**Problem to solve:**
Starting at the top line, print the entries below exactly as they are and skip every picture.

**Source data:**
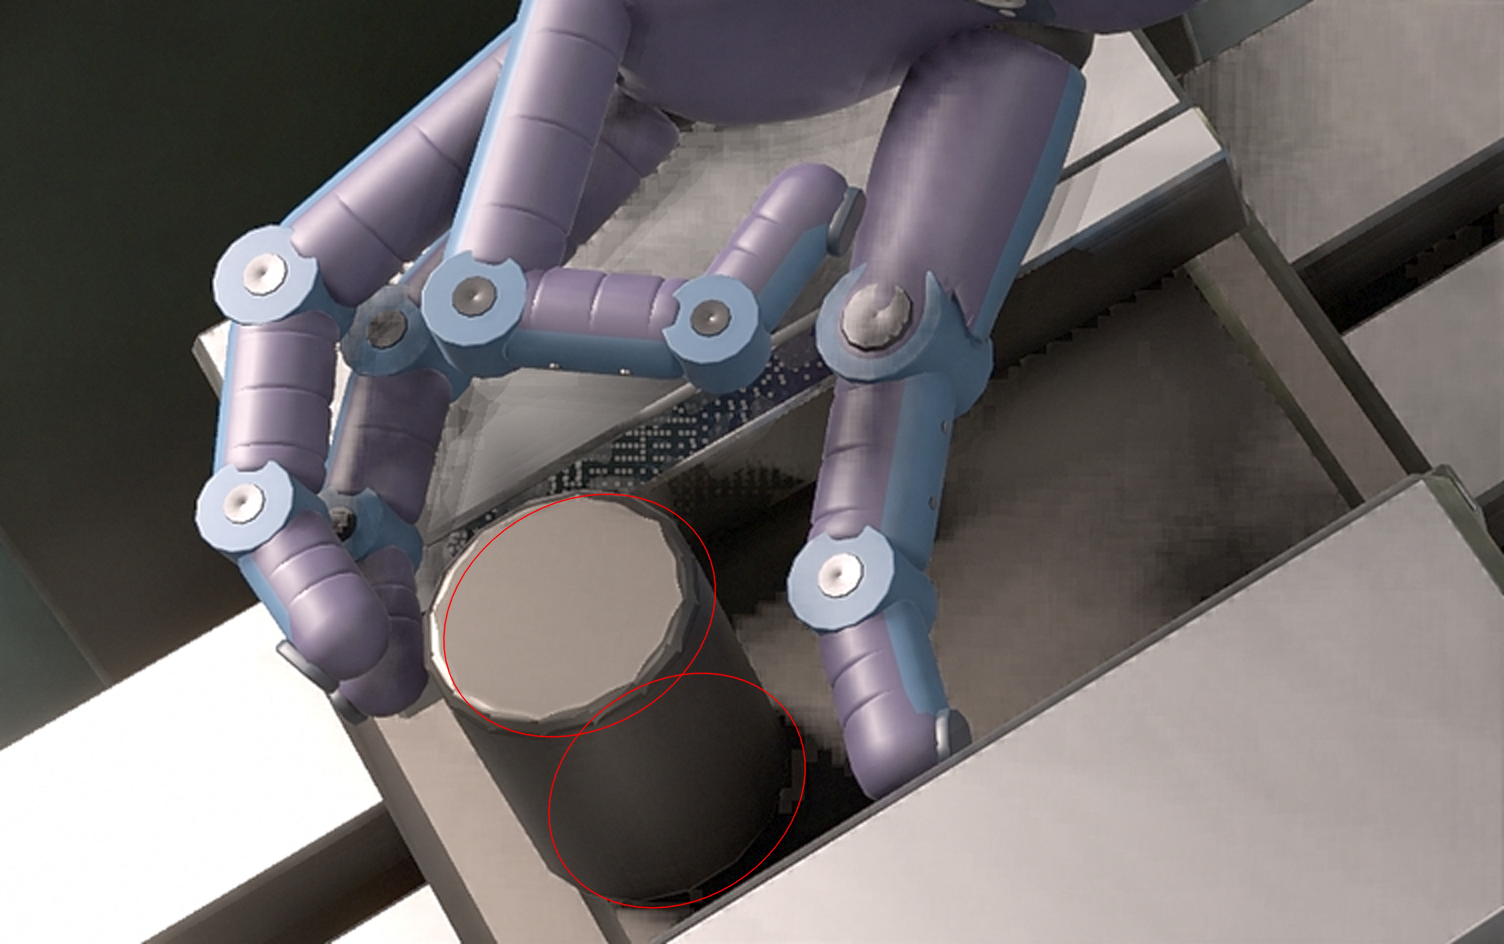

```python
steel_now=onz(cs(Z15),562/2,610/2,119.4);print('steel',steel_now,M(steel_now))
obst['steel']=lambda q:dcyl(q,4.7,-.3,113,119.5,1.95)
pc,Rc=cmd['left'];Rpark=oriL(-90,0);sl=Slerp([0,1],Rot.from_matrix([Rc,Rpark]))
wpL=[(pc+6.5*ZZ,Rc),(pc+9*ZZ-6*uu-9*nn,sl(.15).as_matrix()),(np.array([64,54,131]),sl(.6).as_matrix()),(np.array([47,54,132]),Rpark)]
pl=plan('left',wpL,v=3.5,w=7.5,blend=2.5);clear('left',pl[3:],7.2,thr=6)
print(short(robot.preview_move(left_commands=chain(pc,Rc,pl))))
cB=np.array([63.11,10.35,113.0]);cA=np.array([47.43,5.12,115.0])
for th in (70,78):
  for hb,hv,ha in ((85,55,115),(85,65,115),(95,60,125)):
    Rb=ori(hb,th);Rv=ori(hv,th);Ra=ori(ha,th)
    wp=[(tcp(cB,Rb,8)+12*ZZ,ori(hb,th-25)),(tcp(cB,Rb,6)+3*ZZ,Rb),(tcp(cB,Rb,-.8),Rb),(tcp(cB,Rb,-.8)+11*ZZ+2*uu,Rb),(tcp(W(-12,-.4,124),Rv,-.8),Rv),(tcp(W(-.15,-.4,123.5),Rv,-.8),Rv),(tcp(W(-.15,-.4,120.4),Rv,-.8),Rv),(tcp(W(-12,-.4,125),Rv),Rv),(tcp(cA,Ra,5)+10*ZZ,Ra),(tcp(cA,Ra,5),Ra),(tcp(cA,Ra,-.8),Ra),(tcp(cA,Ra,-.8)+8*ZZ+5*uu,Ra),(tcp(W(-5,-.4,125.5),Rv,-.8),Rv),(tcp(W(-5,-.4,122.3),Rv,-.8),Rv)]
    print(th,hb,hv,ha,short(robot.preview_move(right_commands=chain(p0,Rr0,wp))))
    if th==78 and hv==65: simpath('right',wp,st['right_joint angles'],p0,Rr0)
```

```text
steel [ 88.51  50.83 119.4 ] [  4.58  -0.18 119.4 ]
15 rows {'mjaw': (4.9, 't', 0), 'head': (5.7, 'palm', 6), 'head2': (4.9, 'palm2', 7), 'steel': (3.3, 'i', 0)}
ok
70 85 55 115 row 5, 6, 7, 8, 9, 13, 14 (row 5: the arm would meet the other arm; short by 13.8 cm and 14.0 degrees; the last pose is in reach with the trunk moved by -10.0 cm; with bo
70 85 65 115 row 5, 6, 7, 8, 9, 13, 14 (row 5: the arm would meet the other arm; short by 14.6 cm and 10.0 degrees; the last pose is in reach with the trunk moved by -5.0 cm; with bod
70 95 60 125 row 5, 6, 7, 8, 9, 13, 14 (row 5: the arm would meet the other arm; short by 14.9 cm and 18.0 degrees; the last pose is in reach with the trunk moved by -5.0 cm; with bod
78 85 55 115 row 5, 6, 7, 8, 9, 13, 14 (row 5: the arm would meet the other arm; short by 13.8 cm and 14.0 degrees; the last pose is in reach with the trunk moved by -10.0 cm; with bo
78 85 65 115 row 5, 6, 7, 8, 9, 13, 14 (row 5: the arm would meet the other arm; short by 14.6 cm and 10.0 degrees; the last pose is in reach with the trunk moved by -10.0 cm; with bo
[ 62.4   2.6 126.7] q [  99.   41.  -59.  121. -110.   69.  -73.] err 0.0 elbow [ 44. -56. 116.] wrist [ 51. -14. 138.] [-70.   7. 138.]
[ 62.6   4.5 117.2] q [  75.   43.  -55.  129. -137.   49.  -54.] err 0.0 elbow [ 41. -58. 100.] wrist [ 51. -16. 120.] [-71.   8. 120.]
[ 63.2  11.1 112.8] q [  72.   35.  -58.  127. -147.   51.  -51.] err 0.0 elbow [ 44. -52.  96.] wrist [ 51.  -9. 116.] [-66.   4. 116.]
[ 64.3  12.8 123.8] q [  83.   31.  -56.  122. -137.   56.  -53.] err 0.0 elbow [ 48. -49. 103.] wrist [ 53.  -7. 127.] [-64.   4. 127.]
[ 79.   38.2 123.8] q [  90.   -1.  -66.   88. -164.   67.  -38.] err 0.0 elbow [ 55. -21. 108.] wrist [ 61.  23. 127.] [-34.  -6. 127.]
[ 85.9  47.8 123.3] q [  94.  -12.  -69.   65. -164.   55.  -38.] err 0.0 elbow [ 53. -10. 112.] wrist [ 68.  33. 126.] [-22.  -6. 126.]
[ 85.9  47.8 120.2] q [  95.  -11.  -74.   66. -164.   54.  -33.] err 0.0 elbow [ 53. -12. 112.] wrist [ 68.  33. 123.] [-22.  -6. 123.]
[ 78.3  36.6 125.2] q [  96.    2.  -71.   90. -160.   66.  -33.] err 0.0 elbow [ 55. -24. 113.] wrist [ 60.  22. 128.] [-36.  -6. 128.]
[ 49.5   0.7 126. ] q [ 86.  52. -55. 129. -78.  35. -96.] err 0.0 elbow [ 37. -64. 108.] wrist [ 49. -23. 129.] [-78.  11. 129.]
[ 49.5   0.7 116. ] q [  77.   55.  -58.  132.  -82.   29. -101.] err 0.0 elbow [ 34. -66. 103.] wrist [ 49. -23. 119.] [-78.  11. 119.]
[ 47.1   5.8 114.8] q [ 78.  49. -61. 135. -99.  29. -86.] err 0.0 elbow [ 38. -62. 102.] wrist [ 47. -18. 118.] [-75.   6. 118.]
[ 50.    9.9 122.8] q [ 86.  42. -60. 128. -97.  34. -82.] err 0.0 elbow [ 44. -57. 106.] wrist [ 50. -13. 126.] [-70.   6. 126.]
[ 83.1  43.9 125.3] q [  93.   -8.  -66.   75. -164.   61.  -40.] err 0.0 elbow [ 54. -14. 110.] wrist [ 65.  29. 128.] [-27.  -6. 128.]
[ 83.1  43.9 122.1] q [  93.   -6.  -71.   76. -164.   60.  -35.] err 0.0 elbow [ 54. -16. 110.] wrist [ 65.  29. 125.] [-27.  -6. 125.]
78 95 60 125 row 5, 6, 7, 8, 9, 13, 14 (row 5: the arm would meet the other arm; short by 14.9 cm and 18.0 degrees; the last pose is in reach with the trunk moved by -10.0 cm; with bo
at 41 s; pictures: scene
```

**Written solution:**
```python
steel_now=onz(cs(Z15),562/2,610/2,119.4);print('steel',steel_now,M(steel_now))
obst['steel']=lambda q:dcyl(q,4.7,-.3,113,119.5,1.95)
pc,Rc=cmd['left'];Rpark=oriL(-90,0);sl=Slerp([0,1],Rot.from_matrix([Rc,Rpark]))
wpL=[(pc+6.5*ZZ,Rc),(pc+9*ZZ-6*uu-9*nn,sl(.15).as_matrix()),(np.array([64,54,131]),sl(.6).as_matrix()),(np.array([47,54,132]),Rpark)]
pl=plan('left',wpL,v=3.5,w=7.5,blend=2.5);clear('left',pl[3:],7.2,thr=6)
print(short(robot.preview_move(left_commands=chain(pc,Rc,pl))))
cB=np.array([63.11,10.35,113.0]);cA=np.array([47.43,5.12,115.0])
for th in (70,78):
  for hb,hv,ha in ((85,55,115),(85,65,115),(95,60,125)):
    Rb=ori(hb,th);Rv=ori(hv,th);Ra=ori(ha,th)
    wp=[(tcp(cB,Rb,8)+12*ZZ,ori(hb,th-25)),(tcp(cB,Rb,6)+3*ZZ,Rb),(tcp(cB,Rb,-.8),Rb),(tcp(cB,Rb,-.8)+11*ZZ+2*uu,Rb),(tcp(W(-12,-.4,124),Rv,-.8),Rv),(tcp(W(-.15,-.4,123.5),Rv,-.8),Rv),(tcp(W(-.15,-.4,120.4),Rv,-.8),Rv),(tcp(W(-12,-.4,125),Rv),Rv),(tcp(cA,Ra,5)+10*ZZ,Ra),(tcp(cA,Ra,5),Ra),(tcp(cA,Ra,-.8),Ra),(tcp(cA,Ra,-.8)+8*ZZ+5*uu,Ra),(tcp(W(-5,-.4,125.5),Rv,-.8),Rv),(tcp(W(-5,-.4,122.3),Rv,-.8),Rv)]
    print(th,hb,hv,ha,short(robot.preview_move(right_commands=chain(p0,Rr0,wp))))
    if th==78 and hv==65: simpath('right',wp,st['right_joint angles'],p0,Rr0)
```

```text
steel [ 88.51  50.83 119.4 ] [  4.58  -0.18 119.4 ]
15 rows {'mjaw': (4.9, 't', 0), 'head': (5.7, 'palm', 6), 'head2': (4.9, 'palm2', 7), 'steel': (3.3, 'i', 0)}
ok
70 85 55 115 row 5, 6, 7, 8, 9, 13, 14 (row 5: the arm would meet the other arm; short by 13.8 cm and 14.0 degrees; the last pose is in reach with the trunk moved by -10.0 cm; with bo
70 85 65 115 row 5, 6, 7, 8, 9, 13, 14 (row 5: the arm would meet the other arm; short by 14.6 cm and 10.0 degrees; the last pose is in reach with the trunk moved by -5.0 cm; with bod
70 95 60 125 row 5, 6, 7, 8, 9, 13, 14 (row 5: the arm would meet the other arm; short by 14.9 cm and 18.0 degrees; the last pose is in reach with the trunk moved by -5.0 cm; with bod
78 85 55 115 row 5, 6, 7, 8, 9, 13, 14 (row 5: the arm would meet the other arm; short by 13.8 cm and 14.0 degrees; the last pose is in reach with the trunk moved by -10.0 cm; with bo
78 85 65 115 row 5, 6, 7, 8, 9, 13, 14 (row 5: the arm would meet the other arm; short by 14.6 cm and 10.0 degrees; the last pose is in reach with the trunk moved by -10.0 cm; with bo
[ 62.4   2.6 126.7] q [  99.   41.  -59.  121. -110.   69.  -73.] err 0.0 elbow [ 44. -56. 116.] wrist [ 51. -14. 138.] [-70.   7. 138.]
[ 62.6   4.5 117.2] q [  75.   43.  -55.  129. -137.   49.  -54.] err 0.0 elbow [ 41. -58. 100.] wrist [ 51. -16. 120.] [-71.   8. 120.]
[ 63.2  11.1 112.8] q [  72.   35.  -58.  127. -147.   51.  -51.] err 0.0 elbow [ 44. -52.  96.] wrist [ 51.  -9. 116.] [-66.   4. 116.]
[ 64.3  12.8 123.8] q [  83.   31.  -56.  122. -137.   56.  -53.] err 0.0 elbow [ 48. -49. 103.] wrist [ 53.  -7. 127.] [-64.   4. 127.]
[ 79.   38.2 123.8] q [  90.   -1.  -66.   88. -164.   67.  -38.] err 0.0 elbow [ 55. -21. 108.] wrist [ 61.  23. 127.] [-34.  -6. 127.]
[ 85.9  47.8 123.3] q [  94.  -12.  -69.   65. -164.   55.  -38.] err 0.0 elbow [ 53. -10. 112.] wrist [ 68.  33. 126.] [-22.  -6. 126.]
[ 85.9  47.8 120.2] q [  95.  -11.  -74.   66. -164.   54.  -33.] err 0.0 elbow [ 53. -12. 112.] wrist [ 68.  33. 123.] [-22.  -6. 123.]
[ 78.3  36.6 125.2] q [  96.    2.  -71.   90. -160.   66.  -33.] err 0.0 elbow [ 55. -24. 113.] wrist [ 60.  22. 128.] [-36.  -6. 128.]
[ 49.5   0.7 126. ] q [ 86.  52. -55. 129. -78.  35. -96.] err 0.0 elbow [ 37. -64. 108.] wrist [ 49. -23. 129.] [-78.  11. 129.]
[ 49.5   0.7 116. ] q [  77.   55.  -58.  132.  -82.   29. -101.] err 0.0 elbow [ 34. -66. 103.] wrist [ 49. -23. 119.] [-78.  11. 119.]
[ 47.1   5.8 114.8] q [ 78.  49. -61. 135. -99.  29. -86.] err 0.0 elbow [ 38. -62. 102.] wrist [ 47. -18. 118.] [-75.   6. 118.]
[ 50.    9.9 122.8] q [ 86.  42. -60. 128. -97.  34. -82.] err 0.0 elbow [ 44. -57. 106.] wrist [ 50. -13. 126.] [-70.   6. 126.]
[ 83.1  43.9 125.3] q [  93.   -8.  -66.   75. -164.   61.  -40.] err 0.0 elbow [ 54. -14. 110.] wrist [ 65.  29. 128.] [-27.  -6. 128.]
[ 83.1  43.9 122.1] q [  93.   -6.  -71.   76. -164.   60.  -35.] err 0.0 elbow [ 54. -16. 110.] wrist [ 65.  29. 125.] [-27.  -6. 125.]
78 95 60 125 row 5, 6, 7, 8, 9, 13, 14 (row 5: the arm would meet the other arm; short by 14.9 cm and 18.0 degrees; the last pose is in reach with the trunk moved by -10.0 cm; with bo
at 41 s; pictures: scene
```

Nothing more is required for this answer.